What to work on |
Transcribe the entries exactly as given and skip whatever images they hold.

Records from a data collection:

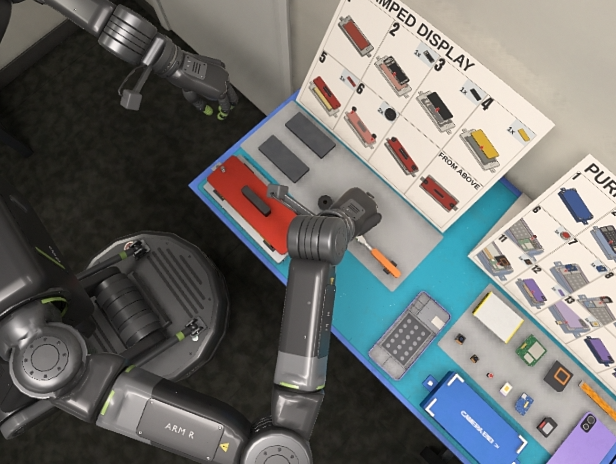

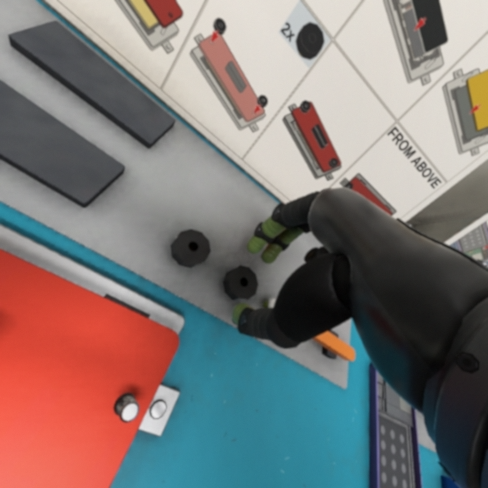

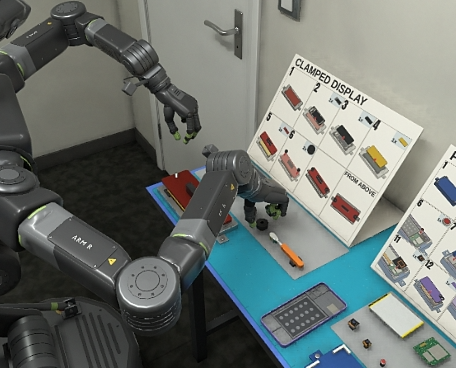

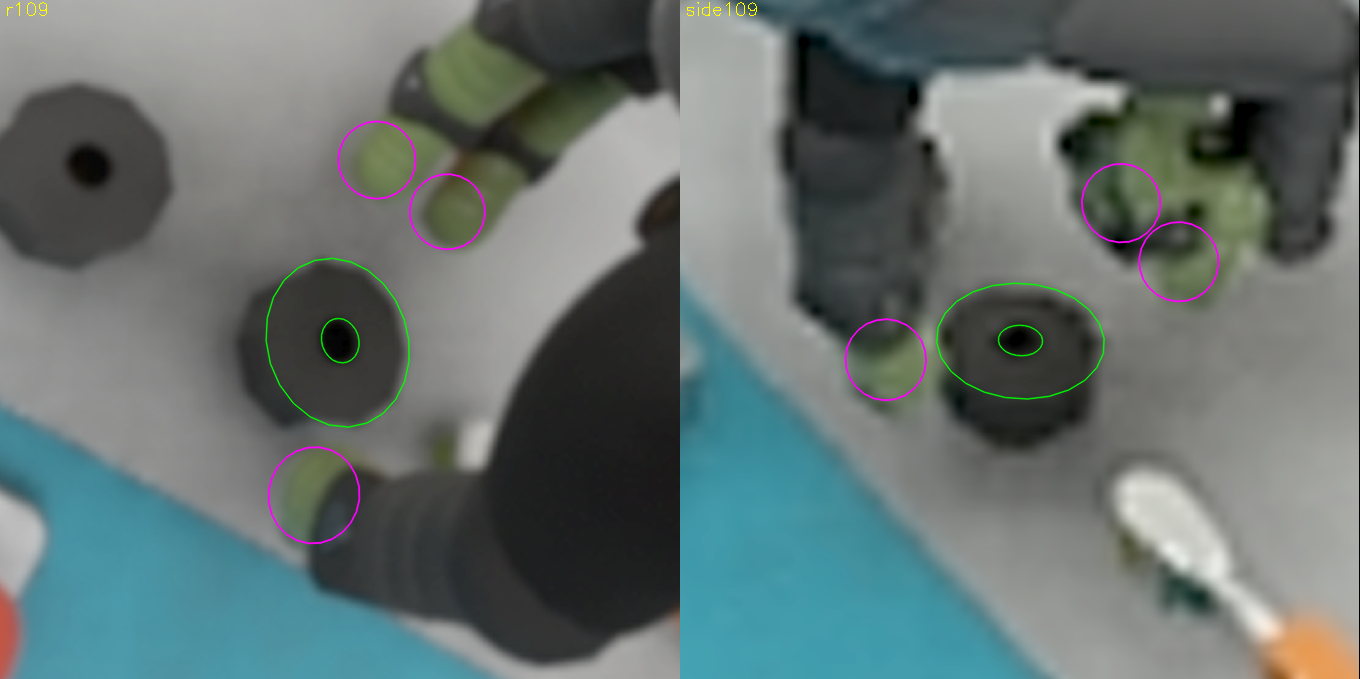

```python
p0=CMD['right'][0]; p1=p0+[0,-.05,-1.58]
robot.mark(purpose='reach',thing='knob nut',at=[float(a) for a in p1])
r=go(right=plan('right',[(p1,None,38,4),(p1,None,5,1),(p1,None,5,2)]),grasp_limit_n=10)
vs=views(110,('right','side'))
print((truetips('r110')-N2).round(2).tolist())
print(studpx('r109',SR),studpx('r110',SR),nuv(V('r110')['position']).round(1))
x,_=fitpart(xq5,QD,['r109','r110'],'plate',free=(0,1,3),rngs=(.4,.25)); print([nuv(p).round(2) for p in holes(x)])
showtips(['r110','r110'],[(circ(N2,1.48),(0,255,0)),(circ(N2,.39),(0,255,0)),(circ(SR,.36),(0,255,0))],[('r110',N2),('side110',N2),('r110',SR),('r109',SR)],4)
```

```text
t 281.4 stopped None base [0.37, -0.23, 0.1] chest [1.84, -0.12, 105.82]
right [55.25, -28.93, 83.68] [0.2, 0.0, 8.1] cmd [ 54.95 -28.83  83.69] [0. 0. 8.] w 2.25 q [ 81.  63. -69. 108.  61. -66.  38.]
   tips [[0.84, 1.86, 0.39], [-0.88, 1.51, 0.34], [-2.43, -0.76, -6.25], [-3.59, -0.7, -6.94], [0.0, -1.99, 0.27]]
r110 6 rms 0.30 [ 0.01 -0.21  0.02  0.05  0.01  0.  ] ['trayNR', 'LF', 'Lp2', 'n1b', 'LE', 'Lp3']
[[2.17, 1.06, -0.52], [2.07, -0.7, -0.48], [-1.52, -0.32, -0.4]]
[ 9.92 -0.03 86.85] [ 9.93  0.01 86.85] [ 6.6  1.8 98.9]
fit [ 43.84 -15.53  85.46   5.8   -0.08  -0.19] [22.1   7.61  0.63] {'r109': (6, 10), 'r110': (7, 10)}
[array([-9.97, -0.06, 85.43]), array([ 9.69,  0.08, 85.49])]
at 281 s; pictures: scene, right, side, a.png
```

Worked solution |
```python
p0=CMD['right'][0]; p1=p0+[0,-.05,-1.58]
robot.mark(purpose='reach',thing='knob nut',at=[float(a) for a in p1])
r=go(right=plan('right',[(p1,None,38,4),(p1,None,5,1),(p1,None,5,2)]),grasp_limit_n=10)
vs=views(110,('right','side'))
print((truetips('r110')-N2).round(2).tolist())
print(studpx('r109',SR),studpx('r110',SR),nuv(V('r110')['position']).round(1))
x,_=fitpart(xq5,QD,['r109','r110'],'plate',free=(0,1,3),rngs=(.4,.25)); print([nuv(p).round(2) for p in holes(x)])
showtips(['r110','r110'],[(circ(N2,1.48),(0,255,0)),(circ(N2,.39),(0,255,0)),(circ(SR,.36),(0,255,0))],[('r110',N2),('side110',N2),('r110',SR),('r109',SR)],4)
```

```text
t 281.4 stopped None base [0.37, -0.23, 0.1] chest [1.84, -0.12, 105.82]
right [55.25, -28.93, 83.68] [0.2, 0.0, 8.1] cmd [ 54.95 -28.83  83.69] [0. 0. 8.] w 2.25 q [ 81.  63. -69. 108.  61. -66.  38.]
   tips [[0.84, 1.86, 0.39], [-0.88, 1.51, 0.34], [-2.43, -0.76, -6.25], [-3.59, -0.7, -6.94], [0.0, -1.99, 0.27]]
r110 6 rms 0.30 [ 0.01 -0.21  0.02  0.05  0.01  0.  ] ['trayNR', 'LF', 'Lp2', 'n1b', 'LE', 'Lp3']
[[2.17, 1.06, -0.52], [2.07, -0.7, -0.48], [-1.52, -0.32, -0.4]]
[ 9.92 -0.03 86.85] [ 9.93  0.01 86.85] [ 6.6  1.8 98.9]
fit [ 43.84 -15.53  85.46   5.8   -0.08  -0.19] [22.1   7.61  0.63] {'r109': (6, 10), 'r110': (7, 10)}
[array([-9.97, -0.06, 85.43]), array([ 9.69,  0.08, 85.49])]
at 281 s; pictures: scene, right, side, a.png
```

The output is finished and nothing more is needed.